Álvaro Montenegro
Escritor

Maid es una serie enredada y a la vez simple. Muestra las contradicciones y los obstáculos del individuo y de la sociedad, pero a la vez lo hace con una delicada agudeza, pues las situaciones aparentan ser cotidianas. Se conjugan varios factores que generan una consecuencia inapelable: la violencia contra la mujer como parte de una realidad que arrincona a las mujeres hasta la desesperación.

El tono sutil es fundamental en la serie ya que devela la violencia contra la mujer de una forma no-física, lo que genera dificultad para que ésta sea comprobada en los tribunales y considerada genuina por quienes rodean a Alex, la protagonista, quien ha renunciado a su sueño de escribir para, con toda convicción, dedicarse a cuidar a su hija Maddy. Desarrollar una carrera literaria podría provocar, en ciertos sectores, una acusación de “mala madre” pues considerarían que se estaría desentendiendo parcialmente sus obligaciones maternales.

La violencia generada por los hombres -verla como algo común y justificado- es un gran foco de la serie. Y es aún más precisa porque profundiza en “la violencia sin huella en el cuerpo, que atrapa como un pantano, como arena movediza, como telaraña; es silenciosa porque nadie la ve hasta que terminas en una cuneta muerta, y se contagia de generación en generación; es un elefante blanco que crece en la sala de la casa”, como me dijera mi amiga Verónica Molina, quien confronta en estos momentos a su agresor en los juzgados.

La dependencia económica resulta un factor que le impide a Alex separarse de su pareja, Sean. Ella trata y trata, pero el entorno la aplasta una y otra vez hundiéndola en un vacío agujero de resignación. La maternidad, santificada en nuestra tradición, resulta en un doble sentido, una bendición de amor y, a la vez, una cruz que puede tejer hilos alrededor que imposibilitan la libertad del espíritu. Pero hay seres, como ella, que no bajan los brazos, no quieren renunciar a su vida ni a su entrega de madre, aunque el contexto la empuje hacia las formas culturales dadas, donde sea difícil realizarse como persona individual.
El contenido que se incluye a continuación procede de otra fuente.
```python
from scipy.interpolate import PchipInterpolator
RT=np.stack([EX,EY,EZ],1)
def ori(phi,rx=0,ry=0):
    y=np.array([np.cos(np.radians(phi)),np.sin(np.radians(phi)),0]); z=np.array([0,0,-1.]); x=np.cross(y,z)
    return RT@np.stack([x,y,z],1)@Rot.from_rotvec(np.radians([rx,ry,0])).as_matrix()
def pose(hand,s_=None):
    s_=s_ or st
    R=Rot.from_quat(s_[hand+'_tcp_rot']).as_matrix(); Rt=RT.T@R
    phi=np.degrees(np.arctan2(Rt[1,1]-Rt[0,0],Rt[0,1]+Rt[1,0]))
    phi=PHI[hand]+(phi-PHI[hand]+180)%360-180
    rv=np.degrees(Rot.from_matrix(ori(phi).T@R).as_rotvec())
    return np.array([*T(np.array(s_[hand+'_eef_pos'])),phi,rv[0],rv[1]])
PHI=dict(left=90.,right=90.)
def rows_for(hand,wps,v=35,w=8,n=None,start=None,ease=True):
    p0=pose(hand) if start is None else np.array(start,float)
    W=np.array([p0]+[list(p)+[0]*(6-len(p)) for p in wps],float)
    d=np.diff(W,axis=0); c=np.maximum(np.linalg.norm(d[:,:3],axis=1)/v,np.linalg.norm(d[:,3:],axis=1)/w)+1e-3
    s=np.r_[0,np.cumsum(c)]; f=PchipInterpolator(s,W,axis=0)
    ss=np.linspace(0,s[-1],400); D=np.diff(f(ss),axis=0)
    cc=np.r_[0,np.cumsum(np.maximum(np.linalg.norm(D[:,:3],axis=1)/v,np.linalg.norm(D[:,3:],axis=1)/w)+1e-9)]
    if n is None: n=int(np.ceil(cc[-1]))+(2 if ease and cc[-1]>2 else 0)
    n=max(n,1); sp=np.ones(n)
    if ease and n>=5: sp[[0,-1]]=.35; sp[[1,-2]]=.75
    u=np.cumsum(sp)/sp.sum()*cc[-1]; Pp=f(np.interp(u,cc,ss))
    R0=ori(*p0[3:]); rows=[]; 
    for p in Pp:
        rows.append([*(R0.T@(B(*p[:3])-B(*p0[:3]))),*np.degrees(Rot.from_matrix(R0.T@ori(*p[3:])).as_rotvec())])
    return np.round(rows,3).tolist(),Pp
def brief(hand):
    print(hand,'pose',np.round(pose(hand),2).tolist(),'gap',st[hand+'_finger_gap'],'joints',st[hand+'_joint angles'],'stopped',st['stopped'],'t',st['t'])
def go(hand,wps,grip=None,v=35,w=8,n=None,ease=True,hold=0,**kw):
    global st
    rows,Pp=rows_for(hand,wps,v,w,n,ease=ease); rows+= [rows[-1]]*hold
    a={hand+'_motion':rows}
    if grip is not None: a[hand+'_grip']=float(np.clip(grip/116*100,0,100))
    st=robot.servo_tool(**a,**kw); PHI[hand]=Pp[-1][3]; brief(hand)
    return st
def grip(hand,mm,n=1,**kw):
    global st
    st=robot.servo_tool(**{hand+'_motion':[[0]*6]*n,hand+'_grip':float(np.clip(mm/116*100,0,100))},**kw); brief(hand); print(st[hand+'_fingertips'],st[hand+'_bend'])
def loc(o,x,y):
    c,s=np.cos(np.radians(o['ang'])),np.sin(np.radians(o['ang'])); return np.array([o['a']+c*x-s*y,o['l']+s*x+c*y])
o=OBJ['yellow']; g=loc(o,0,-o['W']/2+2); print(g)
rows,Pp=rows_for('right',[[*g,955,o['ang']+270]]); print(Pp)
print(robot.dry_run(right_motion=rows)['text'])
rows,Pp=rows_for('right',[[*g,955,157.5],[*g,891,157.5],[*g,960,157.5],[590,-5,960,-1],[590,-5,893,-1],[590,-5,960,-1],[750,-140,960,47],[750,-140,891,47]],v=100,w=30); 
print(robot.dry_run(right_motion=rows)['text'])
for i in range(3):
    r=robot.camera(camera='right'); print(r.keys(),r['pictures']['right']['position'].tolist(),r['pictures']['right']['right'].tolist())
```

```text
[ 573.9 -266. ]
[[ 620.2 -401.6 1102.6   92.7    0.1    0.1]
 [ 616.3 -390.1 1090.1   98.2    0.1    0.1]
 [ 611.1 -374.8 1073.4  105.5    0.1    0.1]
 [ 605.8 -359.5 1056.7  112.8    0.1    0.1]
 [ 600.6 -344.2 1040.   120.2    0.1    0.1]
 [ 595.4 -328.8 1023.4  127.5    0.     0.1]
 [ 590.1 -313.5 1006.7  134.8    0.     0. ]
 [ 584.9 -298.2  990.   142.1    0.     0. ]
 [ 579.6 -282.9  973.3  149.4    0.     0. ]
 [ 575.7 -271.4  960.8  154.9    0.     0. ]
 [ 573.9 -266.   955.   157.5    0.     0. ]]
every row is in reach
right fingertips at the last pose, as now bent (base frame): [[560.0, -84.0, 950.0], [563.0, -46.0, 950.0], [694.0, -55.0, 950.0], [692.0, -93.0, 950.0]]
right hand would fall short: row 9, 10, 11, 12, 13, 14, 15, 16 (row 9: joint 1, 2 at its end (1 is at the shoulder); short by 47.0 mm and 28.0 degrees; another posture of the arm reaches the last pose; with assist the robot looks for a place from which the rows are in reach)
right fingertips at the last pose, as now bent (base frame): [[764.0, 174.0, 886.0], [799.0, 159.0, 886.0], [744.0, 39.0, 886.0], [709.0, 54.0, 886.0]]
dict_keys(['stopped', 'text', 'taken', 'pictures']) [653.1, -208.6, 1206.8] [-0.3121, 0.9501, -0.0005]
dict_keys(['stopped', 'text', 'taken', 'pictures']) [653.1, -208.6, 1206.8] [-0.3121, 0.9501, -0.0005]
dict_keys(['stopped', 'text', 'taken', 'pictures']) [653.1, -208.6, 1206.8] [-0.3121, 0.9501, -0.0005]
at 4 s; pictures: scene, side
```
El sistema patriarcal oprime a Alex no solo desde la voz de su pareja, sino también desde su papá; ambos intentan ningunear su deseo de emancipación. Una sola vez ella le requiere al padre, Hank, un grado de traición a la estructura –que implica lealtad hacia ella- y éste se niega confirmando así todas sus intuiciones.

Esta serie les habla a las mujeres sobre la esperanza, la lucha y el autocuidado, y nos habla a los hombres sobre la normalización de la violencia, la necesidad de identificar cuándo somos una carga, la importancia de trabajar los traumas para no escupírselos a alguien más. La adicción deriva, como en el caso de Sean, de herencias desastrosas pero llega el momento donde seguir imputando a nuestros ancestros de los errores presentes se convierte en una evasión pueril de la responsabilidad. La recaída, cuestión que sucede en la mayoría de los adictos, es una decisión progresiva tomada tras la imposibilidad de reconocerse tal cual.

Al terminar de verla, pienso en el drama pesaroso, en los días grises, en el somatón en el suelo, en romper los principios para comer, en la requerida disposición para limpiar baños -literal y metafóricamente-, en la congoja de quien tiene todo lo material pero carece de afecto, en el tiempo para jugar, en la culpa permanente de los padres, en la necesidad de la literatura, en la interpelación hacia las conductas de nosotros los hombres.

La serie Maid -en Netflix y basada en una novela de Stephanie Land- es mucho más de lo que reporto acá. Tampoco quiero “spoilear” aunque haya adelantado pincelazos. La invitación es a verla con los ojos despabilados.